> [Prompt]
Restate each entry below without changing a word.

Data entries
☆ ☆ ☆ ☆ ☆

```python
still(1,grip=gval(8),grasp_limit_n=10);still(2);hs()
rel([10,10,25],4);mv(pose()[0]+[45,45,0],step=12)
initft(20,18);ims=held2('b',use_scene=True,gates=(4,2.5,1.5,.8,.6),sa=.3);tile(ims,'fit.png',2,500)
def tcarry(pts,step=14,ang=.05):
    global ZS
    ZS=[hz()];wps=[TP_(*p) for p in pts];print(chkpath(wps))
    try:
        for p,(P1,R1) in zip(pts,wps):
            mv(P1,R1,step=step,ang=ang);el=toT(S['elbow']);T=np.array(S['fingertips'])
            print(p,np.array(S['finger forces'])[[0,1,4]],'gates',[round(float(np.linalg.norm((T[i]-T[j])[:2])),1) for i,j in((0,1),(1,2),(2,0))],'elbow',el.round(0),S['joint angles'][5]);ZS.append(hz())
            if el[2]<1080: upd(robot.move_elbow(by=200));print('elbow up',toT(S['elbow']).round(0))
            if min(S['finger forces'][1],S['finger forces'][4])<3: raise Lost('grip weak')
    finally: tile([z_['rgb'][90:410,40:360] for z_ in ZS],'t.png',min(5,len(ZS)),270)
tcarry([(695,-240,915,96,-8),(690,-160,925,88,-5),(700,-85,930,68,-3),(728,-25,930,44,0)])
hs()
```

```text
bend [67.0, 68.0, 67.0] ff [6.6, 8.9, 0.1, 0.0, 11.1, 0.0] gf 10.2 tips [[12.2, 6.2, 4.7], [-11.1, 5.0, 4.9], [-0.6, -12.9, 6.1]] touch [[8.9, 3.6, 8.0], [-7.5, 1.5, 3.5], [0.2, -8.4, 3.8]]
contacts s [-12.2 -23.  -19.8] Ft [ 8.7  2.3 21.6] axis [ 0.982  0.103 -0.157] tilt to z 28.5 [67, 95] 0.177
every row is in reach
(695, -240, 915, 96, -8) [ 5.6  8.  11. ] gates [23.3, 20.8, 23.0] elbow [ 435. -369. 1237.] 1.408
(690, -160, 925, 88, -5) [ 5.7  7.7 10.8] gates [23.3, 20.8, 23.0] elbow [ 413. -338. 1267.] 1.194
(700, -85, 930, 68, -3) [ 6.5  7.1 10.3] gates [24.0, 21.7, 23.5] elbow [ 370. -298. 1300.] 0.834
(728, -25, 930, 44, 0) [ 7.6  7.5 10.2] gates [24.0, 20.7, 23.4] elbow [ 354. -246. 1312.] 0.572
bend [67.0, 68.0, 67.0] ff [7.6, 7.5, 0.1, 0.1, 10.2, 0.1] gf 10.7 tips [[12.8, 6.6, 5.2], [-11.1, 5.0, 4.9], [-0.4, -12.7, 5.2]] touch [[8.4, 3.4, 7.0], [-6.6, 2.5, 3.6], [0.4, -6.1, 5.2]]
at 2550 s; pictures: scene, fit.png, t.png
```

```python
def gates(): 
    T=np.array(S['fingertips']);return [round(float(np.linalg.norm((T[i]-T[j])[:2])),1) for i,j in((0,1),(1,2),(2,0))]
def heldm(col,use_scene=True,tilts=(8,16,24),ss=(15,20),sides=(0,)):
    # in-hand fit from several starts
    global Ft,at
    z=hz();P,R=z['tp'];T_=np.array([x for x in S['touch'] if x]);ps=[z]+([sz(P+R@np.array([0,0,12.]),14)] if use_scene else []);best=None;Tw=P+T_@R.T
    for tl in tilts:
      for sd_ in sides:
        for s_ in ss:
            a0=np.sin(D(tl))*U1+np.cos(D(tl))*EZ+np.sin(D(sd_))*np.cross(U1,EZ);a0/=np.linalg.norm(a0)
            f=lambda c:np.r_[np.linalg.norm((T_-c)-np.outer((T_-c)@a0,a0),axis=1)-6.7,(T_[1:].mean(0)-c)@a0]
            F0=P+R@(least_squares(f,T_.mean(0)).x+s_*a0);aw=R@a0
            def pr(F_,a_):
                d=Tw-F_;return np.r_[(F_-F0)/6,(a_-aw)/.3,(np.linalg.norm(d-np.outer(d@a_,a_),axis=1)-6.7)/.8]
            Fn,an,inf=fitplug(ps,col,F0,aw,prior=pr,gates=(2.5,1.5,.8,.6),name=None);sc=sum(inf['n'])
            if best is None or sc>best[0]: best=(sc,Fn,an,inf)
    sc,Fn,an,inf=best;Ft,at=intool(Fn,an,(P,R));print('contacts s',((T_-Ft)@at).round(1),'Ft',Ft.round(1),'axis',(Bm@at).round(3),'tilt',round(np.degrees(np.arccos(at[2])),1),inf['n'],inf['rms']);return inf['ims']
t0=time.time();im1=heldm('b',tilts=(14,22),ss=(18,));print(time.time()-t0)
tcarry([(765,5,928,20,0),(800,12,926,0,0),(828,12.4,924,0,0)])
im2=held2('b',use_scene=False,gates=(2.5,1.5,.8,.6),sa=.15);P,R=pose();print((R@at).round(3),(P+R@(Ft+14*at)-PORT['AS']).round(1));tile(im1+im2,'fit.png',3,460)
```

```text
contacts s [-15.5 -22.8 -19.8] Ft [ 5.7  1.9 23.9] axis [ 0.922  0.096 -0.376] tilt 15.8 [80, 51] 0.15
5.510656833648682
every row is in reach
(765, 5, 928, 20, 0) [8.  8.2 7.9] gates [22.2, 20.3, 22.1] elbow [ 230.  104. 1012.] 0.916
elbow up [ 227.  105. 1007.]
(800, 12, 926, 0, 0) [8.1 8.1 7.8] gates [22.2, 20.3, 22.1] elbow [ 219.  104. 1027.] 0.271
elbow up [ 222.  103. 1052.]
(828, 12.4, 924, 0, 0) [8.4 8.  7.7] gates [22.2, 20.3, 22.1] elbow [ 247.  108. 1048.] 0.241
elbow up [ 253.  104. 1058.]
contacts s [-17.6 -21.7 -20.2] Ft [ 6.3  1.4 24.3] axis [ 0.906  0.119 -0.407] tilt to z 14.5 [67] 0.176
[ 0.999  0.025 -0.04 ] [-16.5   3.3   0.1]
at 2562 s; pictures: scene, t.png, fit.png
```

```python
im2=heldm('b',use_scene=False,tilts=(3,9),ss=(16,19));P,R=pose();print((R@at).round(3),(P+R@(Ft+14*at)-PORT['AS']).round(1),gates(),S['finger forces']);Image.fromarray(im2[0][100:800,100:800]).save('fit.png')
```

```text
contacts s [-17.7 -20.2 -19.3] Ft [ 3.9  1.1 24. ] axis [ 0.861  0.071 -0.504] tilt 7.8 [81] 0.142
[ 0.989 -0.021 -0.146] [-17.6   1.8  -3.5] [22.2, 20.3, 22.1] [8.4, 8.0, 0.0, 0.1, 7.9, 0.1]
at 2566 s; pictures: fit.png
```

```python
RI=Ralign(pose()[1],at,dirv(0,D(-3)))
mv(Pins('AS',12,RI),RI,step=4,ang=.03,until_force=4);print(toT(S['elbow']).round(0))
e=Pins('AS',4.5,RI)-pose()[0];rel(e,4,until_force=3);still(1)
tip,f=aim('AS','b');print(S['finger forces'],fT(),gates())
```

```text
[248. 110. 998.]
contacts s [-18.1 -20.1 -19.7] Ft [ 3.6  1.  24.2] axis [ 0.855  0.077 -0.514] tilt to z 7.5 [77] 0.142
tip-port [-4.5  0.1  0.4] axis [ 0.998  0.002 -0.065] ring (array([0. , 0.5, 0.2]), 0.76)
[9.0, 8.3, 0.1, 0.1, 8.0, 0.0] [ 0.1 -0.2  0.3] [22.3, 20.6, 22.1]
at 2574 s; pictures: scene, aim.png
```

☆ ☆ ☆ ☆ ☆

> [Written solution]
```python
still(1,grip=gval(8),grasp_limit_n=10);still(2);hs()
rel([10,10,25],4);mv(pose()[0]+[45,45,0],step=12)
initft(20,18);ims=held2('b',use_scene=True,gates=(4,2.5,1.5,.8,.6),sa=.3);tile(ims,'fit.png',2,500)
def tcarry(pts,step=14,ang=.05):
    global ZS
    ZS=[hz()];wps=[TP_(*p) for p in pts];print(chkpath(wps))
    try:
        for p,(P1,R1) in zip(pts,wps):
            mv(P1,R1,step=step,ang=ang);el=toT(S['elbow']);T=np.array(S['fingertips'])
            print(p,np.array(S['finger forces'])[[0,1,4]],'gates',[round(float(np.linalg.norm((T[i]-T[j])[:2])),1) for i,j in((0,1),(1,2),(2,0))],'elbow',el.round(0),S['joint angles'][5]);ZS.append(hz())
            if el[2]<1080: upd(robot.move_elbow(by=200));print('elbow up',toT(S['elbow']).round(0))
            if min(S['finger forces'][1],S['finger forces'][4])<3: raise Lost('grip weak')
    finally: tile([z_['rgb'][90:410,40:360] for z_ in ZS],'t.png',min(5,len(ZS)),270)
tcarry([(695,-240,915,96,-8),(690,-160,925,88,-5),(700,-85,930,68,-3),(728,-25,930,44,0)])
hs()
```

```text
bend [67.0, 68.0, 67.0] ff [6.6, 8.9, 0.1, 0.0, 11.1, 0.0] gf 10.2 tips [[12.2, 6.2, 4.7], [-11.1, 5.0, 4.9], [-0.6, -12.9, 6.1]] touch [[8.9, 3.6, 8.0], [-7.5, 1.5, 3.5], [0.2, -8.4, 3.8]]
contacts s [-12.2 -23.  -19.8] Ft [ 8.7  2.3 21.6] axis [ 0.982  0.103 -0.157] tilt to z 28.5 [67, 95] 0.177
every row is in reach
(695, -240, 915, 96, -8) [ 5.6  8.  11. ] gates [23.3, 20.8, 23.0] elbow [ 435. -369. 1237.] 1.408
(690, -160, 925, 88, -5) [ 5.7  7.7 10.8] gates [23.3, 20.8, 23.0] elbow [ 413. -338. 1267.] 1.194
(700, -85, 930, 68, -3) [ 6.5  7.1 10.3] gates [24.0, 21.7, 23.5] elbow [ 370. -298. 1300.] 0.834
(728, -25, 930, 44, 0) [ 7.6  7.5 10.2] gates [24.0, 20.7, 23.4] elbow [ 354. -246. 1312.] 0.572
bend [67.0, 68.0, 67.0] ff [7.6, 7.5, 0.1, 0.1, 10.2, 0.1] gf 10.7 tips [[12.8, 6.6, 5.2], [-11.1, 5.0, 4.9], [-0.4, -12.7, 5.2]] touch [[8.4, 3.4, 7.0], [-6.6, 2.5, 3.6], [0.4, -6.1, 5.2]]
at 2550 s; pictures: scene, fit.png, t.png
```

```python
def gates(): 
    T=np.array(S['fingertips']);return [round(float(np.linalg.norm((T[i]-T[j])[:2])),1) for i,j in((0,1),(1,2),(2,0))]
def heldm(col,use_scene=True,tilts=(8,16,24),ss=(15,20),sides=(0,)):
    # in-hand fit from several starts
    global Ft,at
    z=hz();P,R=z['tp'];T_=np.array([x for x in S['touch'] if x]);ps=[z]+([sz(P+R@np.array([0,0,12.]),14)] if use_scene else []);best=None;Tw=P+T_@R.T
    for tl in tilts:
      for sd_ in sides:
        for s_ in ss:
            a0=np.sin(D(tl))*U1+np.cos(D(tl))*EZ+np.sin(D(sd_))*np.cross(U1,EZ);a0/=np.linalg.norm(a0)
            f=lambda c:np.r_[np.linalg.norm((T_-c)-np.outer((T_-c)@a0,a0),axis=1)-6.7,(T_[1:].mean(0)-c)@a0]
            F0=P+R@(least_squares(f,T_.mean(0)).x+s_*a0);aw=R@a0
            def pr(F_,a_):
                d=Tw-F_;return np.r_[(F_-F0)/6,(a_-aw)/.3,(np.linalg.norm(d-np.outer(d@a_,a_),axis=1)-6.7)/.8]
            Fn,an,inf=fitplug(ps,col,F0,aw,prior=pr,gates=(2.5,1.5,.8,.6),name=None);sc=sum(inf['n'])
            if best is None or sc>best[0]: best=(sc,Fn,an,inf)
    sc,Fn,an,inf=best;Ft,at=intool(Fn,an,(P,R));print('contacts s',((T_-Ft)@at).round(1),'Ft',Ft.round(1),'axis',(Bm@at).round(3),'tilt',round(np.degrees(np.arccos(at[2])),1),inf['n'],inf['rms']);return inf['ims']
t0=time.time();im1=heldm('b',tilts=(14,22),ss=(18,));print(time.time()-t0)
tcarry([(765,5,928,20,0),(800,12,926,0,0),(828,12.4,924,0,0)])
im2=held2('b',use_scene=False,gates=(2.5,1.5,.8,.6),sa=.15);P,R=pose();print((R@at).round(3),(P+R@(Ft+14*at)-PORT['AS']).round(1));tile(im1+im2,'fit.png',3,460)
```

```text
contacts s [-15.5 -22.8 -19.8] Ft [ 5.7  1.9 23.9] axis [ 0.922  0.096 -0.376] tilt 15.8 [80, 51] 0.15
5.510656833648682
every row is in reach
(765, 5, 928, 20, 0) [8.  8.2 7.9] gates [22.2, 20.3, 22.1] elbow [ 230.  104. 1012.] 0.916
elbow up [ 227.  105. 1007.]
(800, 12, 926, 0, 0) [8.1 8.1 7.8] gates [22.2, 20.3, 22.1] elbow [ 219.  104. 1027.] 0.271
elbow up [ 222.  103. 1052.]
(828, 12.4, 924, 0, 0) [8.4 8.  7.7] gates [22.2, 20.3, 22.1] elbow [ 247.  108. 1048.] 0.241
elbow up [ 253.  104. 1058.]
contacts s [-17.6 -21.7 -20.2] Ft [ 6.3  1.4 24.3] axis [ 0.906  0.119 -0.407] tilt to z 14.5 [67] 0.176
[ 0.999  0.025 -0.04 ] [-16.5   3.3   0.1]
at 2562 s; pictures: scene, t.png, fit.png
```

```python
im2=heldm('b',use_scene=False,tilts=(3,9),ss=(16,19));P,R=pose();print((R@at).round(3),(P+R@(Ft+14*at)-PORT['AS']).round(1),gates(),S['finger forces']);Image.fromarray(im2[0][100:800,100:800]).save('fit.png')
```

```text
contacts s [-17.7 -20.2 -19.3] Ft [ 3.9  1.1 24. ] axis [ 0.861  0.071 -0.504] tilt 7.8 [81] 0.142
[ 0.989 -0.021 -0.146] [-17.6   1.8  -3.5] [22.2, 20.3, 22.1] [8.4, 8.0, 0.0, 0.1, 7.9, 0.1]
at 2566 s; pictures: fit.png
```

```python
RI=Ralign(pose()[1],at,dirv(0,D(-3)))
mv(Pins('AS',12,RI),RI,step=4,ang=.03,until_force=4);print(toT(S['elbow']).round(0))
e=Pins('AS',4.5,RI)-pose()[0];rel(e,4,until_force=3);still(1)
tip,f=aim('AS','b');print(S['finger forces'],fT(),gates())
```

```text
[248. 110. 998.]
contacts s [-18.1 -20.1 -19.7] Ft [ 3.6  1.  24.2] axis [ 0.855  0.077 -0.514] tilt to z 7.5 [77] 0.142
tip-port [-4.5  0.1  0.4] axis [ 0.998  0.002 -0.065] ring (array([0. , 0.5, 0.2]), 0.76)
[9.0, 8.3, 0.1, 0.1, 8.0, 0.0] [ 0.1 -0.2  0.3] [22.3, 20.6, 22.1]
at 2574 s; pictures: scene, aim.png
```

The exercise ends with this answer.